Morgan Stanley: "Prolonged high interest rates will create a sustained drag, not only offsetting fiscal stimulus but also pushing economic growth consistently below potential starting from Q3 2024. We still believe the Fed will achieve a soft landing, but slowing economic growth will keep recession concerns alive. We forecast U.S. GDP growth will slow to 1.6% in 2024 from 2.5% in Q4 2023 (with a year-over-year growth rate of 2.4%)."
Wells Fargo: "Some cracks have begun to appear in the economy, and these pressures may intensify in the coming months as monetary tightening continues. Our baseline forecast is that the U.S. real GDP will see a moderate contraction starting from mid-2024."

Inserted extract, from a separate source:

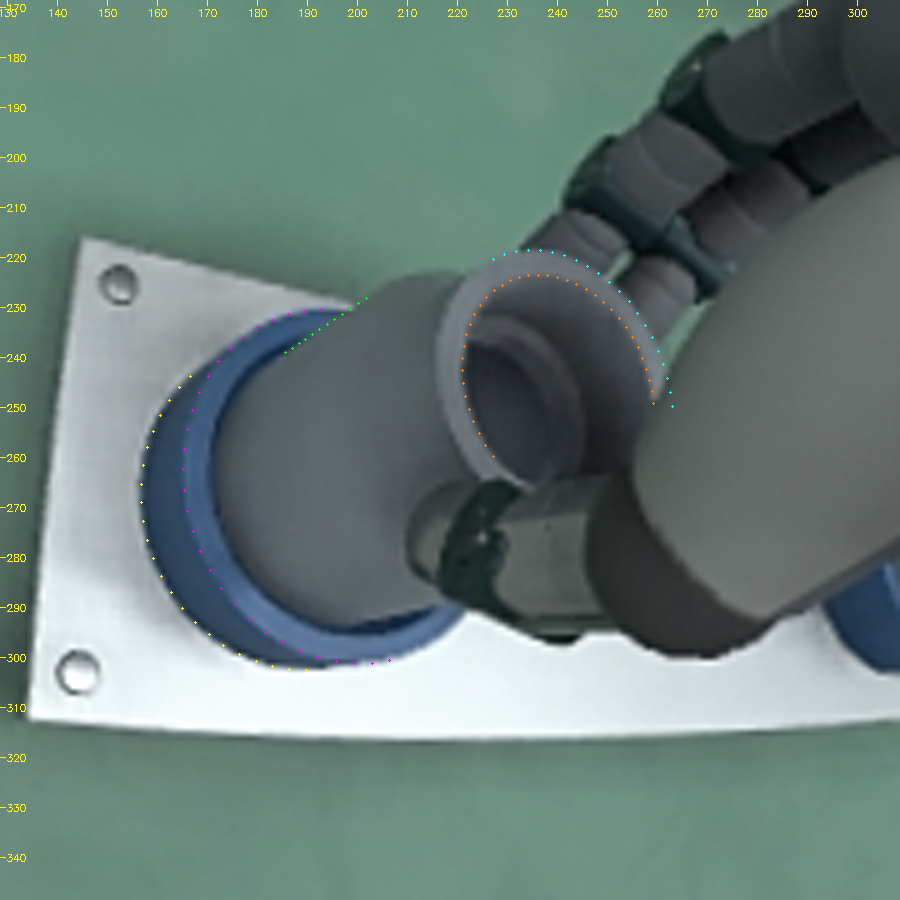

Goldman Sachs: "The hardest part of fighting inflation is behind us, and core inflation should fall back to 2.2% to 2.5% by the end of 2024. With the more daunting issues largely resolved, the conditions are in place for inflation to return to target levels, and the worst impacts of monetary and fiscal tightening have already passed. We now believe the historical average probability of a recession in the next 12 months is only 15%."
Bank of America: "We believe a soft landing for the U.S. economy in 2024 — a period of sustained growth but at a rate below historical trends — is the most likely scenario."